Iniciativa Verde da Câmara Municipal de Curitiba
Com a intenção de aumentar a cobertura vegetal e mitigar os impactos das mudanças climáticas no meio urbano, um projeto de lei em discussão na Câmara Municipal de Curitiba (CMC) propõe a inserção de microflorestas urbanas, conhecidas como florestas de bolso, na legislação local. Este projeto aguarda a avaliação jurídica para ser analisado pelas comissões específicas do Legislativo.
A proposta, apresentada pela vereadora Laís Leão (PDT), visa modificar a lei municipal 16.645/2025, que estabelece a Política Municipal de Mitigação e Adaptação às Mudanças Climáticas, reconhecendo as florestas de bolso como parte da infraestrutura verde e uma estratégia vital de adaptação. O projeto sugere a adição do artigo 20-A à legislação atual, promovendo dessa forma a criação e incentivo à implementação dessas áreas verdes.

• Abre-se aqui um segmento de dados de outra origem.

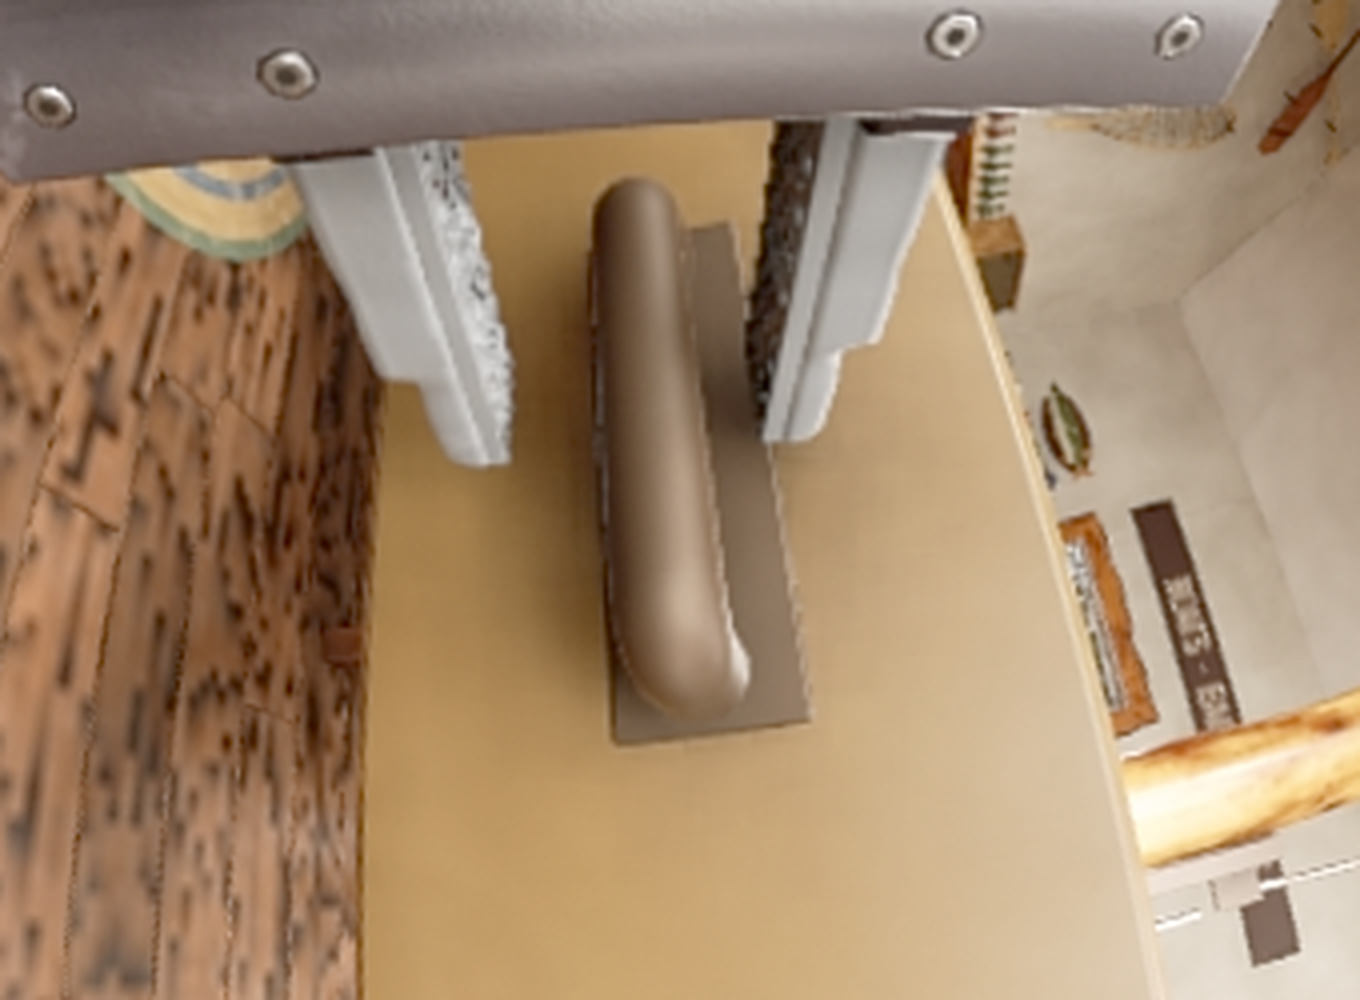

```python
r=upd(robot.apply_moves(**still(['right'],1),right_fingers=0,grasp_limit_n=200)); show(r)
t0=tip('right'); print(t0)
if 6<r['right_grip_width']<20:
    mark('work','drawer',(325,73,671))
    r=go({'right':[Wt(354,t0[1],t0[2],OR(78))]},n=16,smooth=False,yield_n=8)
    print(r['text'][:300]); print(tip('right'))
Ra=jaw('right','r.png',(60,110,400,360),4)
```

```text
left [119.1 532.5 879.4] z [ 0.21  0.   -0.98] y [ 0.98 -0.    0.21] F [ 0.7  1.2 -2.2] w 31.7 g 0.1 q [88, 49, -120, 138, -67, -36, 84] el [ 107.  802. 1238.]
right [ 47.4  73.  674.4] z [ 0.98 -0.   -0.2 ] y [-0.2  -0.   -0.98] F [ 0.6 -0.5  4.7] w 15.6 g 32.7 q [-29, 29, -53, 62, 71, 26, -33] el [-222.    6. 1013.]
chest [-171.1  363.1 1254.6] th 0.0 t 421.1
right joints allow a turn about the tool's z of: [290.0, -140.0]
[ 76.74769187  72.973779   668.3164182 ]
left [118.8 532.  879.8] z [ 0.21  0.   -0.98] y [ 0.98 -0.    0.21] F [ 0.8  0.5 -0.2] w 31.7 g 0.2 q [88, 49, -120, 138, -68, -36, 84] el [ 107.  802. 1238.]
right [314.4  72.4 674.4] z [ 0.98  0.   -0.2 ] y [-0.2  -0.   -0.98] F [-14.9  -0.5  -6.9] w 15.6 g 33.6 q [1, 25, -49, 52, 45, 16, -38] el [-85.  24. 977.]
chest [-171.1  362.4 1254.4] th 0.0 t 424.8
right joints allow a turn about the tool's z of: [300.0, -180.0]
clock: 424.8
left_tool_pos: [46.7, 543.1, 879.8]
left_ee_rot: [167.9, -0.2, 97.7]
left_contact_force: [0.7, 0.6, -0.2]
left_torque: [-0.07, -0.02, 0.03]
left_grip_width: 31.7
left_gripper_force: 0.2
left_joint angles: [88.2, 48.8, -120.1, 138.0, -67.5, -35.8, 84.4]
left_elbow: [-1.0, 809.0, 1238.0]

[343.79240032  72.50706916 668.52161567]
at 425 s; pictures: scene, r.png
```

Objetivos e Benefícios das Florestas de Bolso
O novo dispositivo destaca as florestas de bolso como uma solução inovadora para adaptação climática e como infraestrutura verde, visando objetivos como a ampliação da cobertura arbórea, redução das ilhas de calor, melhoria do microclima e fomento à biodiversidade. A proposta também determina que a instalação dessas microflorestas pode ocorrer em terrenos públicos, privados (de forma voluntária) ou por meio de esforços comunitários, contando com a participação ativa da sociedade civil.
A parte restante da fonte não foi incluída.